Charlap and Rosnes performed separately and also teamed on a four-hand version
of “Sushi.” Favorites included Barron’s take on “Ballad for Benny Carter,” Rosnes’
version of Peterson’s “Love Ballade,” Botos’ version of Peterson’s majestic “Wheatland,”
Hiromi’s zippy take on the playful “Oscar’s New Camera” and bassist Dave Young’s
solo elegy, “Goodbye Old Friend.” What an ambitious project, recorded over 10
months and so beautifully delivered by Oscar’s widow, Kelly Peterson. There is
much, much, much to savor.
Various Artists, Message to Attila: The Music of Attila Zoller (Enja)

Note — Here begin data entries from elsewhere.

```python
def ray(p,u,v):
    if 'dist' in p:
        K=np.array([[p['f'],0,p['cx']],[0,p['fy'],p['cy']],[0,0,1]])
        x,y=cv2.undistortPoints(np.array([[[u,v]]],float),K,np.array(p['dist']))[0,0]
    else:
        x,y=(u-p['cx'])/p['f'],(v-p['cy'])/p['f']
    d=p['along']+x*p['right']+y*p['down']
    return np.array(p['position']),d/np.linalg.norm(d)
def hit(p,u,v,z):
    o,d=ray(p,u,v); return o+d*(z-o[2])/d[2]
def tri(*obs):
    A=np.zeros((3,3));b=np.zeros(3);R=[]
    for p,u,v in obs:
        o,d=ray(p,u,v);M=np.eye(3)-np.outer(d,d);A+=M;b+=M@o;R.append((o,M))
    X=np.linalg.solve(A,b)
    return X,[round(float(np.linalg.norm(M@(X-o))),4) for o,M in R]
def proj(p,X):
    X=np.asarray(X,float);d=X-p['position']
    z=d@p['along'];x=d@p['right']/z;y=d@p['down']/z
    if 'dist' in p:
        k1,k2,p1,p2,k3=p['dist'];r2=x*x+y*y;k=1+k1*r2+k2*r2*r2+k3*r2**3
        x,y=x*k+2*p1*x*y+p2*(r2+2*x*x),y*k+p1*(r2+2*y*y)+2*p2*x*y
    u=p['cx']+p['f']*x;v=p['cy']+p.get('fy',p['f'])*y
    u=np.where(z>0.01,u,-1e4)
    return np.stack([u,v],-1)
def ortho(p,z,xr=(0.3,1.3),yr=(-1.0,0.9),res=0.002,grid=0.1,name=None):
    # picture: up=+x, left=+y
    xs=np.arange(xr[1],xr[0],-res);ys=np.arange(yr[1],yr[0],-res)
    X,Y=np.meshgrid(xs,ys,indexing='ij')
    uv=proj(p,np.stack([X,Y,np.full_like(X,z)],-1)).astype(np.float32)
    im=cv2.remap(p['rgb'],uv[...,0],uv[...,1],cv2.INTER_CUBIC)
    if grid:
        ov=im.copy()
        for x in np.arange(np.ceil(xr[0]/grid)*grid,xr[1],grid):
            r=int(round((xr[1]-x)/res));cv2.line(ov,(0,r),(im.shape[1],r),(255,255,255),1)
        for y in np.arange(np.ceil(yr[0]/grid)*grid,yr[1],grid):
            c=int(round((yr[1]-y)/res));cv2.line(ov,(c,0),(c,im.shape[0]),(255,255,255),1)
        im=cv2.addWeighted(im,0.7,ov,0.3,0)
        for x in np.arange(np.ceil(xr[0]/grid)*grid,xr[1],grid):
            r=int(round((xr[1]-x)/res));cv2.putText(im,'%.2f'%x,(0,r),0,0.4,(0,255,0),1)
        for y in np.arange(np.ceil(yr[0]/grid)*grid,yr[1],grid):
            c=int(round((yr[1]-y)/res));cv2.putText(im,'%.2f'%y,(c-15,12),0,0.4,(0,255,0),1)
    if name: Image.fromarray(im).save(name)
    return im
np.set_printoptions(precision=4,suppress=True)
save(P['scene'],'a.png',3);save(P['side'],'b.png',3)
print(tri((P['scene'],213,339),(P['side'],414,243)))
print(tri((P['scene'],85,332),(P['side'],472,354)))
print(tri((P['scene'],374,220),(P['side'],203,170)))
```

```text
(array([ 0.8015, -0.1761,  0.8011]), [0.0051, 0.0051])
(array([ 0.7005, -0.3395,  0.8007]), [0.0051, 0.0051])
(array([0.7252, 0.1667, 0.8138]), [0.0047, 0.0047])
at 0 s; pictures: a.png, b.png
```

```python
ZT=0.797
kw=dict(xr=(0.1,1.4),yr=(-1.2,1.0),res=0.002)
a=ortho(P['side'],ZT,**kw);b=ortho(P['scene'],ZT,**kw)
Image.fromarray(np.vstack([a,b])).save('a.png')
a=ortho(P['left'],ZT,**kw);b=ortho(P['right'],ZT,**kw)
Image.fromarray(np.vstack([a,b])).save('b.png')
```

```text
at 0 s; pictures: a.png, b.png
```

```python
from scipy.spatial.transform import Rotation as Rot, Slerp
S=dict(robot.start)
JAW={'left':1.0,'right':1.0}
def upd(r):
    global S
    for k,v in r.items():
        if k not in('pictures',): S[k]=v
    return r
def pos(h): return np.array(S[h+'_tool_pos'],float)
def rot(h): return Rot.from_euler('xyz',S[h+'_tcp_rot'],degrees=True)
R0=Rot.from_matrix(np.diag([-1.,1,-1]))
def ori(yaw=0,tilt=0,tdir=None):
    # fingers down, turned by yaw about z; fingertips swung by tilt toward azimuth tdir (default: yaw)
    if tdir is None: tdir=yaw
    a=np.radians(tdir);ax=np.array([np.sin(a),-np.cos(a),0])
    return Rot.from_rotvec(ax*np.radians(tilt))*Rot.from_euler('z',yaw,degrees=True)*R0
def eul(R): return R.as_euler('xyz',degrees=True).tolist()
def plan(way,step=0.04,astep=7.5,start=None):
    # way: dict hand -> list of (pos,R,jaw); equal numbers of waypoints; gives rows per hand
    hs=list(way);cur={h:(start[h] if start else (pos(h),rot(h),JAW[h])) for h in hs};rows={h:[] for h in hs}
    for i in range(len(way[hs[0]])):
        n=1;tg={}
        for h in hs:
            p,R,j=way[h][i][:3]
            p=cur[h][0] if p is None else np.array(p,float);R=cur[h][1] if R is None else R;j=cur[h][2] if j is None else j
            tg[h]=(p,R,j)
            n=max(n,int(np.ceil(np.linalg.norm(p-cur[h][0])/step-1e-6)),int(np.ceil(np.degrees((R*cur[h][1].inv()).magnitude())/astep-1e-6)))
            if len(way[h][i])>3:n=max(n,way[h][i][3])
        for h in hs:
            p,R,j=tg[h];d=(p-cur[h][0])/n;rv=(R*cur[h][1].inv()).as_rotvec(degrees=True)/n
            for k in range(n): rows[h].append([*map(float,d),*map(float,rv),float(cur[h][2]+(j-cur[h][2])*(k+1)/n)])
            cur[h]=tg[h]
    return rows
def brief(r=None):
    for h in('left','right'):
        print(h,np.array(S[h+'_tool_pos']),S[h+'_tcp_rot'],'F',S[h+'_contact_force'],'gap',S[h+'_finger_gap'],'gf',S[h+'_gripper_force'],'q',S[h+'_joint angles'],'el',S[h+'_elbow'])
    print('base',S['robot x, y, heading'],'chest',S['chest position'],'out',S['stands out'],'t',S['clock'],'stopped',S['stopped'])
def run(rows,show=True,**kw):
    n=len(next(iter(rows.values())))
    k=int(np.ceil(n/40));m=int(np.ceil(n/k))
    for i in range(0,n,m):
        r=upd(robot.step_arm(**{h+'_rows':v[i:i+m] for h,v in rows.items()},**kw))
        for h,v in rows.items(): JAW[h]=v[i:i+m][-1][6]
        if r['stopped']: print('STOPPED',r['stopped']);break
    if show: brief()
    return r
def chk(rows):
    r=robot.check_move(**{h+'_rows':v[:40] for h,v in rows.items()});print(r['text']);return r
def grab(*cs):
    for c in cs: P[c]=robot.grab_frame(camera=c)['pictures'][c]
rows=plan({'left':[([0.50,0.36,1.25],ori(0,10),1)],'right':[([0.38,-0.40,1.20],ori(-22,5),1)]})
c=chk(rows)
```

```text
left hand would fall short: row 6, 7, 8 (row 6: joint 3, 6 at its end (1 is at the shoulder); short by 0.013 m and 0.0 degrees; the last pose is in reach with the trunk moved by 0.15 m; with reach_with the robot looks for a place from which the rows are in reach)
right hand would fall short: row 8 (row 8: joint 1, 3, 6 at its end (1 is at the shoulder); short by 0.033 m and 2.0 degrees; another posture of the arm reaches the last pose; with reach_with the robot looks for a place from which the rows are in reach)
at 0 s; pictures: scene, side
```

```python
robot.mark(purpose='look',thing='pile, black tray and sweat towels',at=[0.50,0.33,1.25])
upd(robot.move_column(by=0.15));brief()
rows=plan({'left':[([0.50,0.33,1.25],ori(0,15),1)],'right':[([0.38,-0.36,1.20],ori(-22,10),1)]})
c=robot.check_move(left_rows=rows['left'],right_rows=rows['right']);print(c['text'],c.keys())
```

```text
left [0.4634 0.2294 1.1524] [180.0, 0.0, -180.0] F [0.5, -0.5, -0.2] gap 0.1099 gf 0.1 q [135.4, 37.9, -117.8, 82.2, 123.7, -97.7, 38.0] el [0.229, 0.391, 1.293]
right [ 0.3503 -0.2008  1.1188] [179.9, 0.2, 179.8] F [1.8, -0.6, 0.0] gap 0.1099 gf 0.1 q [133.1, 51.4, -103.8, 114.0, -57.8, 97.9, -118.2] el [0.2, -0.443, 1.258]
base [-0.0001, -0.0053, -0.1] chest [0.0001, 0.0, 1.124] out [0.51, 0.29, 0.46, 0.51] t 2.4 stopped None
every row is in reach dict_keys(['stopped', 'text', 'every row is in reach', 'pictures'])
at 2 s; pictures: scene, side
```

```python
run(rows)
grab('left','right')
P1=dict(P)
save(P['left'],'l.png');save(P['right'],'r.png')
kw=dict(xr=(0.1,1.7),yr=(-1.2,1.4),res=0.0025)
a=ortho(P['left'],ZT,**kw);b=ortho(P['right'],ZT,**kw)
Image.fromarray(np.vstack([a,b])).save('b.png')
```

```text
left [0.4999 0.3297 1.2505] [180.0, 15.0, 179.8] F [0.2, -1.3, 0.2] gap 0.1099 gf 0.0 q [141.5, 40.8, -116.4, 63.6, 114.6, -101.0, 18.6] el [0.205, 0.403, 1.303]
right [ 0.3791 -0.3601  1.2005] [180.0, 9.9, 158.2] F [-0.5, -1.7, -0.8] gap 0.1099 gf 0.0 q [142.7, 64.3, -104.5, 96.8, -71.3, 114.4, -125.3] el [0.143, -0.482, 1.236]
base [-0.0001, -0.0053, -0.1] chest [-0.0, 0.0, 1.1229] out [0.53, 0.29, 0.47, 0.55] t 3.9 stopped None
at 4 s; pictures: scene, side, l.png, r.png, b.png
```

Various Artists, Message to Attila: The Music of Attila Zoller (Enja)
The
late Attila Zoller was an important but somewhat obscure link between the
American and European jazz scenes who also bridged the gap between swing jazz
and the avant-garde. The guitarist, composer and educator began his career in
Budapest and ended it at his Vermont Jazz Center. Guitarists and a few non-guitarists
honor Zoller’s legacy by performing his compositions on this project, and six also
recorded messages of what he meant to them.
Participants included guitarists John
Abercrombie, David Becker, Peter Bernstein, Gene Bertoncini, Helmut Kagerer, Pat
Metheny (in a 1998 track with the late Jim Hall), Mike Stern, bassist Ron Carter,
vibes player Wolfgang Lakerschmid, and pianist Eugene Uman. Favorites: the
Hall-Metheny take on “The Birds and the Bees,” Bertoncini’s duo with Ron Carter
on “When It’s Time,” Abercrombie’s trio take on “Waltz for Joy,” Kagerer’s solo
version of “Ulla’s Memories” and a Bernstein/Becker cover of “Samba Caribia.”